TERBARU

Rabu, 15 Februari 2012

16 Tangkai Mawar Kuncup Merah


       Setiap hari raya adalah hari yang selalu berkesan untukku. Semua perjalanan di hari raya adalah anugrah untuk mewarnai hidupku. Besok adalah Hari Raya Galungan, dan aku selalu sibuk mempersiapkan semuanya bersama keluarga besarku. Itu adalah hari yang selalu aku tunggu-tunggu, dimana semua keluarga pulang dan berkumpul bersama dalam suasana keceriaan.
Bagiku hari raya bukan sekadar keceriaan berkumpul bersama keluarga, melainkan lebih dari itu. Karena setiap hari raya ada seorang anggota keluarga yang selalu aku tunggu kedatangannya. Namanya Arya, dia adalah sahabat karibku sejak kecil yang sangat mengerti semua tentang aku. Setiap hari raya kami selalu meluangkan waktu untuk bersama sembari bercerita tentang sebuah kisah, entah itu tentang sekolah, keluarga, teman, cinta ataupun tentang kami.
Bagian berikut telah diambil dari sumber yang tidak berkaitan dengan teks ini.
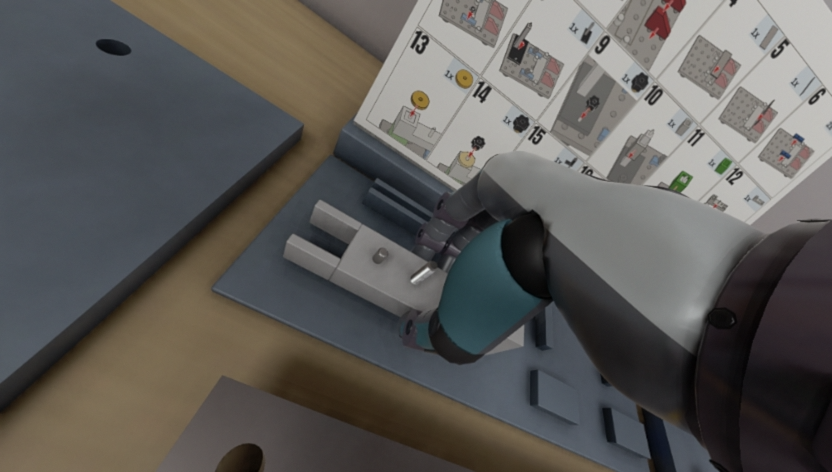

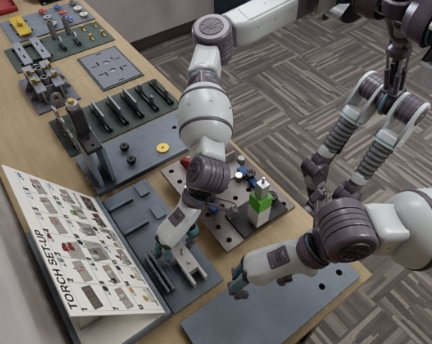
        Setiap waktu yang ada selalu kami manfaatkan sebaik mungkin. Pasalnya semenjak keluarganya pindah ke luar kota kami hanya bisa menghabiskan waktu bersama di hari raya. Setiap pergi bersama tempat yang selalu kami datangi adalah pohon ketapang yang kini sudah tua di dekat rumah kami. Bagi kami itu adalah markas yang menyimpan segudang kenangan dari pertama kami bersahabat hingga saat ini.
         Hari Raya Galungan kali ini menjadi hari raya yang amat spesial untuk kami. Karena Hari Raya Galungan kali ini bertepatan dengan hari persahabatan kami yang ke-10. Biasanya saat ulang tahun persahabatan kami bertukar hadiah kecil. Belum lagi seminggu setelah Galungan adalah hari ulang tahunku yang ke-16. Betapa senangnya hatiku, hingga setiap malam aku selalu bermimpi saat ulang tahun nanti aku akan melewati hari bersama dengan sahabatku itu.
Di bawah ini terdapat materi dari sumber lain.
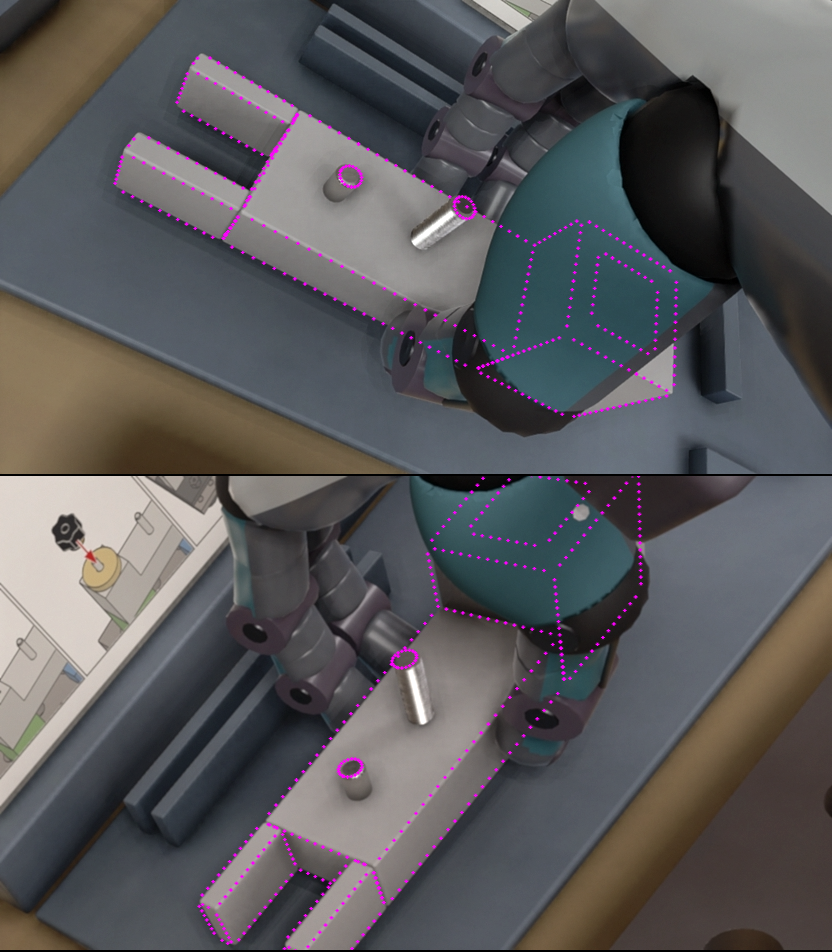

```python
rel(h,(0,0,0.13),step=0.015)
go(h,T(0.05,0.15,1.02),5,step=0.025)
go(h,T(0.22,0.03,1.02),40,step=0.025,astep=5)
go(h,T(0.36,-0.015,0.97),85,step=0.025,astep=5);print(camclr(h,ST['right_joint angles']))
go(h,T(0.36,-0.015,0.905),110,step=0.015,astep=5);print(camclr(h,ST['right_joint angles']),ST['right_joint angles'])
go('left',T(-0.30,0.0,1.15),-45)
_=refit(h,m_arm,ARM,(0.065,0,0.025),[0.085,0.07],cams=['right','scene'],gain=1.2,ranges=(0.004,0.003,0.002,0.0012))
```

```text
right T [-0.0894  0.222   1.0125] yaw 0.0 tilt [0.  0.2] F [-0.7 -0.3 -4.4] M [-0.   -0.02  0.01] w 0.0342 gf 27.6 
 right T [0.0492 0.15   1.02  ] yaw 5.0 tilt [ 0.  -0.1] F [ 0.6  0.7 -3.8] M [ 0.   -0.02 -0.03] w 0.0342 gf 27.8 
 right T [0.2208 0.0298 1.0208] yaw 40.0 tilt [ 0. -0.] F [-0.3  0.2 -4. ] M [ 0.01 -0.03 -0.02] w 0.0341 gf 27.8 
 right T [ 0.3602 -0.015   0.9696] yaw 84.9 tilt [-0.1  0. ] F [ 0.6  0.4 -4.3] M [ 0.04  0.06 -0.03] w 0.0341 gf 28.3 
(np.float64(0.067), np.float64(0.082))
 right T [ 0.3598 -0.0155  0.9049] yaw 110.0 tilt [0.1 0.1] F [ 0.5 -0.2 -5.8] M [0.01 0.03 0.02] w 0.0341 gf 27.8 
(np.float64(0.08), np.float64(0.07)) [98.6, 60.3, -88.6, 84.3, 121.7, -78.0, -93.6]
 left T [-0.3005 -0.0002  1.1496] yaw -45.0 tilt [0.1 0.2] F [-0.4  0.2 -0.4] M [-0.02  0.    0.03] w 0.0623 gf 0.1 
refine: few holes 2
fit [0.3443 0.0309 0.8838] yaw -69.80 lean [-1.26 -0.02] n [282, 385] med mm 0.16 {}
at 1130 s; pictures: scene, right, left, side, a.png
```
       Saat Hari Raya Galungan, tak seperti biasanya aku terbangun sebelum jam alarmku berbunyi. Mungkin karena hari raya kali ini begitu aku tunggu-tunggu. Setelah semua kegiatan persembahyangan usai, aku dan dia mengatur acara tahunan kami. Sama seperti tahun lalu, aku dan dia pergi bersama ke markas. Disana kami bercerita tentang banyak hal, dan puncaknya adalah saat kami bertukar hadiah. Aku memberikannya sebuah kunci berukir dengan gantungan pita berwarna merah. Kebetulan kami sama-sama menyukai warna merah. Dan dia memberikanku sebuah lonceng kecil dengan gantungan pita berwarna merah juga.
      “Aku mau kau menyimpan kunci ini, dan selalu kau bawa kemanapun kau pergi. Anggaplah sekarang kunci ini adalah simbol dari dirimu. Jagalah baik-baik seperti kau menjaga dirimu,” kataku pada Arya.
        Dia hanya tersenyum sambil menatap mataku, seolah dia ingin berkata sesuatu namun tertahan dalam benaknya. Aku mencoba untuk meramaikan suasana, karena entah mengapa saat itu suasana terasa begitu sunyi.
         “Kenapa hanya tersenyum?” aku mengawali bertanya.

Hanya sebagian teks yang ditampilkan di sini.